Après le petit-déjeuner, j'ai traversé la place et suis entré dans le Musée Diocésain, hébergé dans le Palais Lodispoto historique. Le palais ferme le côté de la place vers la ville et dialogue avec la basilique : austère et romane la cathédrale, plus élégant et baroque le palais. Tous deux construits en tuf local, ils s'harmonisent malgré les siècles qui les séparent.
A l'intérieur, dans l'atrium, se trouve la billetterie. Le palais appartient à l'Archidiocèse de Trani-Barletta-Bisceglie. Il a été donné par la famille Lodispoto pour en faire un centre culturel. Le billet coûte 7 euros, réduit 5. Le musée est aussi en partenariat avec le Musée Synagogue Sant'Anna. Présentez un billet pour une réduction sur l'autre.
La visite se déroule sur plusieurs niveaux, reliés par un ascenseur. J'ai commencé au sous-sol. Là se trouve la zone archéologique avec les vestiges des structures anciennes. Ce n'est pas la partie la plus spectaculaire, mais elle montre la complexité de l'histoire du lieu.

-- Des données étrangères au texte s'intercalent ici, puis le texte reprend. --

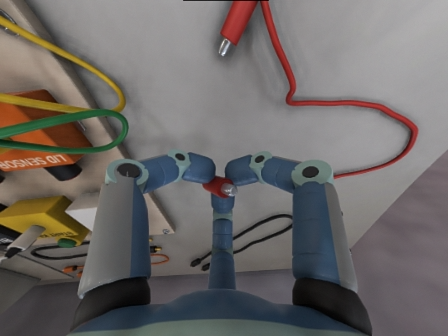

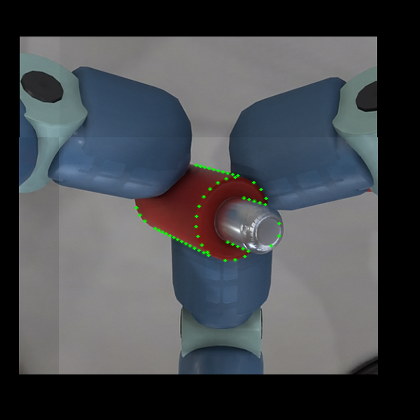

En montant au rez-de-chaussée, on découvre la section lapidaire. Il y a des fragments sculptés, inscriptions et sarcophages de la cathédrale et d'autres églises. En marchant parmi ces pierres, on a l'impression de feuilleter des pages d'histoire locale.
En continuant aux étages supérieurs, on atteint le cœur du Musée Diocésain. On y trouve des œuvres liées à l'histoire religieuse de Trani. J'ai été particulièrement frappé par le reliquaire de Saint Nicolas Pèlerin, patron de la ville. Il y a aussi des peintures et icônes d'art dévotionnel du Moyen Âge au XVIIIe siècle.

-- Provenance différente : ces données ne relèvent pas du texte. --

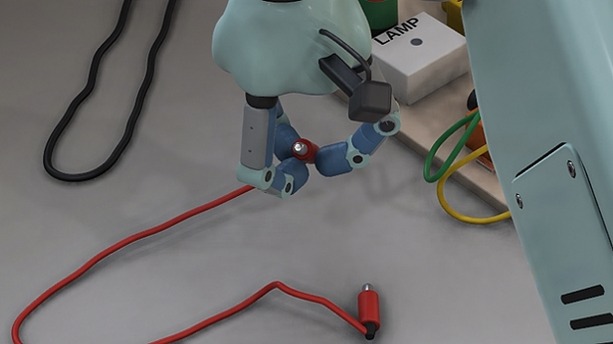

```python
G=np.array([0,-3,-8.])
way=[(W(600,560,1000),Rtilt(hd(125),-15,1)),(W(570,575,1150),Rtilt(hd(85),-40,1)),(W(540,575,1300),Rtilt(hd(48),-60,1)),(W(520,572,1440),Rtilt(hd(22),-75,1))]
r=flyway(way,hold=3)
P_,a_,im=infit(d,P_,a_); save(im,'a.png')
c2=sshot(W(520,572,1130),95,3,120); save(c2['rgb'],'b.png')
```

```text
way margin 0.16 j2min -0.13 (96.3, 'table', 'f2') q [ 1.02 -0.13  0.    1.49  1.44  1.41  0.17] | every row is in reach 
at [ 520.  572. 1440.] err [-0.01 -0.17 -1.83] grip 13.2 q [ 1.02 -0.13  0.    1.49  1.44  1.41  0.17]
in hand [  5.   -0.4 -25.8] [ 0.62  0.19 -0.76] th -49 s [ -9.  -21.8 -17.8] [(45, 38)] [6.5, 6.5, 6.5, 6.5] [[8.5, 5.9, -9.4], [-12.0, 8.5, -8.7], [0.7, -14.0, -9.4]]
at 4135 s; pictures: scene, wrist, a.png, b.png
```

Une des surprises de la visite est la section dédiée aux machines à écrire. Ce n'est pas ce qu'on attend dans un musée diocésain, et c'est ce qui la rend intéressante. Cette collection a une histoire particulière. L'entrepreneur Natale Pagano a travaillé des années à Ivrea chez Olivetti. Puis, il est revenu à Trani et a commencé à collecter des machines de différents pays. Avec le temps, la collection est devenue un musée dans le musée. Aujourd'hui, environ 500 pièces sont exposées. Des modèles du XIXe siècle aux machines électroniques récentes, avec des claviers en langues diverses, des outils pour l'écriture en braille et même des versions jouets pour enfants. Certaines sont célèbres pour avoir été utilisées par de grands écrivains ou vues au cinéma.

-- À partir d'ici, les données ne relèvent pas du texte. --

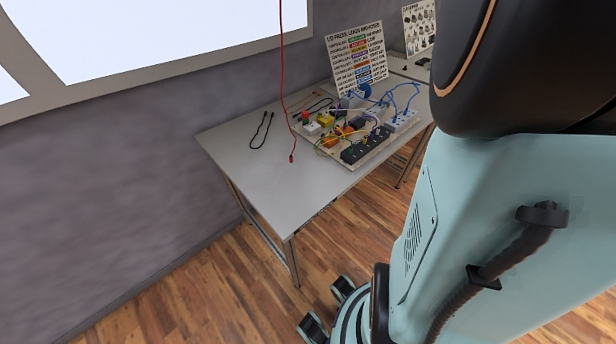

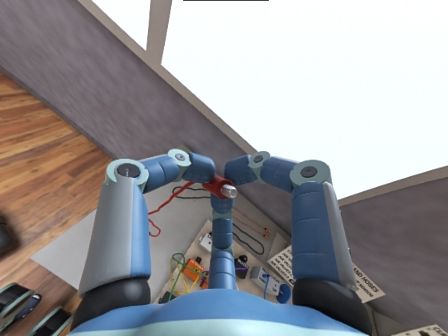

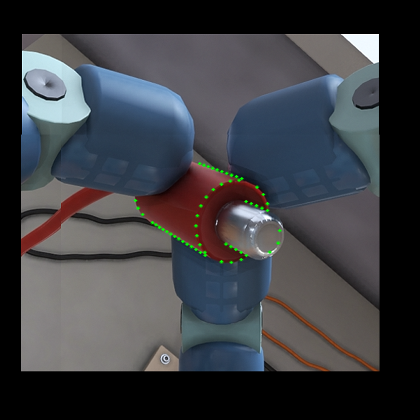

La visite complète prend environ une heure et demie, en suivant le parcours avec la brochure fournie à l'entrée.
Si vous venez de l'extérieur de la ville, le train est la solution la plus pratique. La zone autour de la cathédrale a peu de parkings. La rejoindre à pied depuis la gare prend quelques minutes. Il suffit de marcher vers la mer et de tourner légèrement à gauche. Soudain, un des panoramas les plus enchanteurs des Pouilles s'ouvre à vous. La place surplombe l'eau, avec la cathédrale, le clocher et le Palais Lodispoto.
Trani a un rythme différent par rapport à d'autres lieux très fréquentés des Pouilles comme Monopoli, Polignano, Ostuni ou Lecce. Le matin, vous pouvez entrer dans la cathédrale, visiter le musée et être surpris par une collection de machines à écrire. Puis, arrêtez-vous pour un dessert, promenez-vous sur le front de mer et regardez les bateaux dans le port. C'est une ville qui se savoure mieux avec calme et qui réserve quelques surprises à ceux qui restent plus de quelques heures.